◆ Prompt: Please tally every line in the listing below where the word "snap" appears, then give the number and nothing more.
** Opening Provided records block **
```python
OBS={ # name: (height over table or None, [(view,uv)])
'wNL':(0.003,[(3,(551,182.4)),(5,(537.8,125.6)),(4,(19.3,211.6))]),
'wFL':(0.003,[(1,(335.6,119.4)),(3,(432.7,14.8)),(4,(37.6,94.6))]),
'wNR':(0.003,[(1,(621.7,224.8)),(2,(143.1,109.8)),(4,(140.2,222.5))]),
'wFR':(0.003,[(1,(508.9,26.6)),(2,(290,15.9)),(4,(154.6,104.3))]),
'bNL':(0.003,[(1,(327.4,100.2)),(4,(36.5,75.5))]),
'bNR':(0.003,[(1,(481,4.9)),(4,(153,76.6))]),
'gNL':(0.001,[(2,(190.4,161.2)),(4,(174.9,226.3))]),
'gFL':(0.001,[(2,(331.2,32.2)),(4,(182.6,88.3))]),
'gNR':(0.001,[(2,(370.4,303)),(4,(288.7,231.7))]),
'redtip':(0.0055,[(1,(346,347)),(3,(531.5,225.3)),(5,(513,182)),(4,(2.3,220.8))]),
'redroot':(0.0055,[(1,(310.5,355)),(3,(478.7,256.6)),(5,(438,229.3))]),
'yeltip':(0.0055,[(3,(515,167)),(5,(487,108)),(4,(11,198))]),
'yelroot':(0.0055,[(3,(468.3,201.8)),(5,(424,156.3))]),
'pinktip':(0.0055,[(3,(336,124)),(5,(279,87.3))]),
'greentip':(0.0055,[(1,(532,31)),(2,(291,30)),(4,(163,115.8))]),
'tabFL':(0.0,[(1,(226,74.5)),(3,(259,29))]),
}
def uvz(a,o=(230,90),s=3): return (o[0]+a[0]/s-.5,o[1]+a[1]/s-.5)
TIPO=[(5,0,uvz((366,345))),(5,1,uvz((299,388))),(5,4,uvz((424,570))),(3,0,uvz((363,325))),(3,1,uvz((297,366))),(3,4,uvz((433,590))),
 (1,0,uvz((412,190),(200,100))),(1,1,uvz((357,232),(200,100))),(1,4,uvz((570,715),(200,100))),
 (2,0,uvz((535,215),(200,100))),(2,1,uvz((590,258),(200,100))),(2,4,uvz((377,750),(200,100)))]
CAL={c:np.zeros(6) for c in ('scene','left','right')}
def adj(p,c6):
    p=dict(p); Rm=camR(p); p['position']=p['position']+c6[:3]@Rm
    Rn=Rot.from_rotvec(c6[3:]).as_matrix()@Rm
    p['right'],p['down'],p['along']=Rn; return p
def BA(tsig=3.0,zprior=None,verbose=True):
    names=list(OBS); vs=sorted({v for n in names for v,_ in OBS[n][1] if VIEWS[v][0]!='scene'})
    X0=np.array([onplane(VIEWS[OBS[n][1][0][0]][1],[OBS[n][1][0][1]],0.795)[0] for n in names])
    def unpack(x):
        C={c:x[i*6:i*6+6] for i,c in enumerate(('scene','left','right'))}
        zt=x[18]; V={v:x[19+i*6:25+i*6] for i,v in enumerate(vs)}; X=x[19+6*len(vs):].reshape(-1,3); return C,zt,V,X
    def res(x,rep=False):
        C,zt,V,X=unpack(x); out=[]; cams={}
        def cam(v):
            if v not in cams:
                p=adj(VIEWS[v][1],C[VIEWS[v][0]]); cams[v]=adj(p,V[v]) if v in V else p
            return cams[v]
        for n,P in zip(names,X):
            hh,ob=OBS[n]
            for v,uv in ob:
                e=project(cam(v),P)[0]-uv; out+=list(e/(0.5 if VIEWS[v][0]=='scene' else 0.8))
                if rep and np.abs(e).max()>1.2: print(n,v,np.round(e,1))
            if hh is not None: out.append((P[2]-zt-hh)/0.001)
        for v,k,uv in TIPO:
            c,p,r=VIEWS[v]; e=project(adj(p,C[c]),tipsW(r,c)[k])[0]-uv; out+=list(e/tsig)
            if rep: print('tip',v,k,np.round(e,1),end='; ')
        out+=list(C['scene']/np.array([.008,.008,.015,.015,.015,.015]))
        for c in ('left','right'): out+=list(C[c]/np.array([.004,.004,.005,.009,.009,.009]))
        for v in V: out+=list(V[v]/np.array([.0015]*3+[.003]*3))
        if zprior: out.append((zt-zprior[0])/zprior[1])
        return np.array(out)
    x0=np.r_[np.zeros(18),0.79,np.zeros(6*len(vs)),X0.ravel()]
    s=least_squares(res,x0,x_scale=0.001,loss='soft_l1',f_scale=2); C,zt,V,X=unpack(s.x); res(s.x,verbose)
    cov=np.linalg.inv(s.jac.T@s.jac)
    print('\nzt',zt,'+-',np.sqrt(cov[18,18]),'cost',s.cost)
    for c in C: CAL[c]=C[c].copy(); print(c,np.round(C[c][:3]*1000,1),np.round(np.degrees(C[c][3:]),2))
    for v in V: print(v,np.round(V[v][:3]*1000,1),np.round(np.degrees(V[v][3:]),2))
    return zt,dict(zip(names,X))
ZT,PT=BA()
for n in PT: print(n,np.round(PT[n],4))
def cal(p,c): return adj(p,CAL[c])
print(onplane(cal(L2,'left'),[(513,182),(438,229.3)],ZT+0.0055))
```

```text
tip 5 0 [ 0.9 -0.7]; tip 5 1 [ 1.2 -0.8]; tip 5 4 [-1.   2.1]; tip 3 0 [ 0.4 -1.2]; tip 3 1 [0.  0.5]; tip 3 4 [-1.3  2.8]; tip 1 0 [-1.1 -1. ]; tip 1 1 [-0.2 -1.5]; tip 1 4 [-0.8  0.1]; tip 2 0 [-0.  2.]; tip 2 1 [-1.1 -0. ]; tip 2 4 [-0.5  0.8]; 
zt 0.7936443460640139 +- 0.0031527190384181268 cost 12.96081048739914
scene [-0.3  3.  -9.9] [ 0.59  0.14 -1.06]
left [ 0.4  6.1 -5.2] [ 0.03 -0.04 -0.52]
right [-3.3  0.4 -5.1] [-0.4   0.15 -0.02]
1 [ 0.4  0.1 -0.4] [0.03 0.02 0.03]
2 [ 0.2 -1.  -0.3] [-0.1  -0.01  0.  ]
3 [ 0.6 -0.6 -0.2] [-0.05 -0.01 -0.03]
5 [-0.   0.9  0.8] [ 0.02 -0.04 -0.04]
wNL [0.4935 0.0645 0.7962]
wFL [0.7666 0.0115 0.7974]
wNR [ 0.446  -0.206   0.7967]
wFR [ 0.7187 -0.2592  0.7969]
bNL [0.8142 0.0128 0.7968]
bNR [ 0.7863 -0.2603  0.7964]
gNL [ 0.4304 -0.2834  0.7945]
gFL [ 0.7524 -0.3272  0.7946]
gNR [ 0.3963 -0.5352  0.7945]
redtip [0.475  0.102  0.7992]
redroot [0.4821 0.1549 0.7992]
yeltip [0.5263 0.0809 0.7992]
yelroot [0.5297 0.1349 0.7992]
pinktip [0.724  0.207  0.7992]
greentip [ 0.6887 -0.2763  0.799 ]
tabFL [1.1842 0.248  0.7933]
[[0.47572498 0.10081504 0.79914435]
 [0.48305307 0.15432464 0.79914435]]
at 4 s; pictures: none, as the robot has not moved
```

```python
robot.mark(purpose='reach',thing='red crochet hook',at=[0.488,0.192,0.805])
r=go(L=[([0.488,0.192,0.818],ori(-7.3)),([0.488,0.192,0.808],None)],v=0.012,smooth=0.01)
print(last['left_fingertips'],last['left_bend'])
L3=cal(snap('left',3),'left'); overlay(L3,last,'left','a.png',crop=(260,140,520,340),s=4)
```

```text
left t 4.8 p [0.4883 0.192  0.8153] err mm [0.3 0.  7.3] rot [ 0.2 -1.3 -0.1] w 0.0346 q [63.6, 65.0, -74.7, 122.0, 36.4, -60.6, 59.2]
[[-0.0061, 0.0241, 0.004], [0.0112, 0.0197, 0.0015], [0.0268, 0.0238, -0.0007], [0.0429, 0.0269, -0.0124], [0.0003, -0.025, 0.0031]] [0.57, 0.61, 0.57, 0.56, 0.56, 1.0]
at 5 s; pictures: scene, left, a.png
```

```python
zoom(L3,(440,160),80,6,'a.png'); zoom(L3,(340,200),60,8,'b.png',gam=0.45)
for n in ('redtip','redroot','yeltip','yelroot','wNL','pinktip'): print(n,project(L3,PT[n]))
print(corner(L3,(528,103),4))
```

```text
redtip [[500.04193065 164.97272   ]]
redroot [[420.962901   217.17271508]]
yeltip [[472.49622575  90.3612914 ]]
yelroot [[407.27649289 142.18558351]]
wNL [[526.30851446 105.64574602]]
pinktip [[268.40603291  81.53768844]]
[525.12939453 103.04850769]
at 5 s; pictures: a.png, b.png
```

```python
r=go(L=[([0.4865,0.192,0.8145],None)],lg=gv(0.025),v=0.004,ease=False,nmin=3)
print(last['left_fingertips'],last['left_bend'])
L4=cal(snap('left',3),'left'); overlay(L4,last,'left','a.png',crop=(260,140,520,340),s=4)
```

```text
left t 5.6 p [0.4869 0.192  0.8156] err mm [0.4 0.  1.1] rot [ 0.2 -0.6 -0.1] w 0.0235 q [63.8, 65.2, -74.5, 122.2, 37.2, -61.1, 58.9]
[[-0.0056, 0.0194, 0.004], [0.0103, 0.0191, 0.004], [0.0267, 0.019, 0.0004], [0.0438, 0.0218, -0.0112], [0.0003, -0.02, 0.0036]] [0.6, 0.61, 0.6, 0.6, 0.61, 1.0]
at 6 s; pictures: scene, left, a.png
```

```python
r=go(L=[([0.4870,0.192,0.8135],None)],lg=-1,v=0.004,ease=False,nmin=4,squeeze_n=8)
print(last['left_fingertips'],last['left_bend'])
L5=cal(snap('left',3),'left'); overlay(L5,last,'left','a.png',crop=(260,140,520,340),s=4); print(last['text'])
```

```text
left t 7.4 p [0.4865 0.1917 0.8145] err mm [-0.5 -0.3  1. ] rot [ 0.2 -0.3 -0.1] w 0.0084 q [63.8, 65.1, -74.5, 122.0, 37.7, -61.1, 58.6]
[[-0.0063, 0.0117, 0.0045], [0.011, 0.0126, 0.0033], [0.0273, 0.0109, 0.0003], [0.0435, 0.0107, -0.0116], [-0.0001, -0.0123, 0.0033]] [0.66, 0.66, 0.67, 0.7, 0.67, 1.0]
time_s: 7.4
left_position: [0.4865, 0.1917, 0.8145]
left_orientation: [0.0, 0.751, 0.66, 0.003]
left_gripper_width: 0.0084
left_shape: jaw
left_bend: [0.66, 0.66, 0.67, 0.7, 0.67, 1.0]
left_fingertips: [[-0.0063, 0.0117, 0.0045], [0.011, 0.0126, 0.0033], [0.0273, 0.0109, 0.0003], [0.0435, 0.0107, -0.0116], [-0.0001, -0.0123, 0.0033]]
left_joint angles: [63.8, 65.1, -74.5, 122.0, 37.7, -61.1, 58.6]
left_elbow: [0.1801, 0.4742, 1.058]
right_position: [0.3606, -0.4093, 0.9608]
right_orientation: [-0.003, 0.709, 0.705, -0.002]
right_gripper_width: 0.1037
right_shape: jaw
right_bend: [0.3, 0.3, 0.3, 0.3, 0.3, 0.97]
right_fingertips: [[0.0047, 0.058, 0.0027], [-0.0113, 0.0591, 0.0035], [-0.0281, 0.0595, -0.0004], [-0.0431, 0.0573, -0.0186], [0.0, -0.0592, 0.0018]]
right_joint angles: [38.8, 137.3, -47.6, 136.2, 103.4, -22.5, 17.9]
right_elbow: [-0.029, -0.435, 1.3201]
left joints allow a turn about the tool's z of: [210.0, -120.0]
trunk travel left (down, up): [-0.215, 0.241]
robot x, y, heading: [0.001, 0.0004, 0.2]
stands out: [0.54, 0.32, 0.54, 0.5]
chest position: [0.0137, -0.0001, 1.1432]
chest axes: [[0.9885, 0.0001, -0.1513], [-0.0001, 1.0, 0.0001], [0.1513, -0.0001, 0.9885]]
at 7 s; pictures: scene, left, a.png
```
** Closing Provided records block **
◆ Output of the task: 3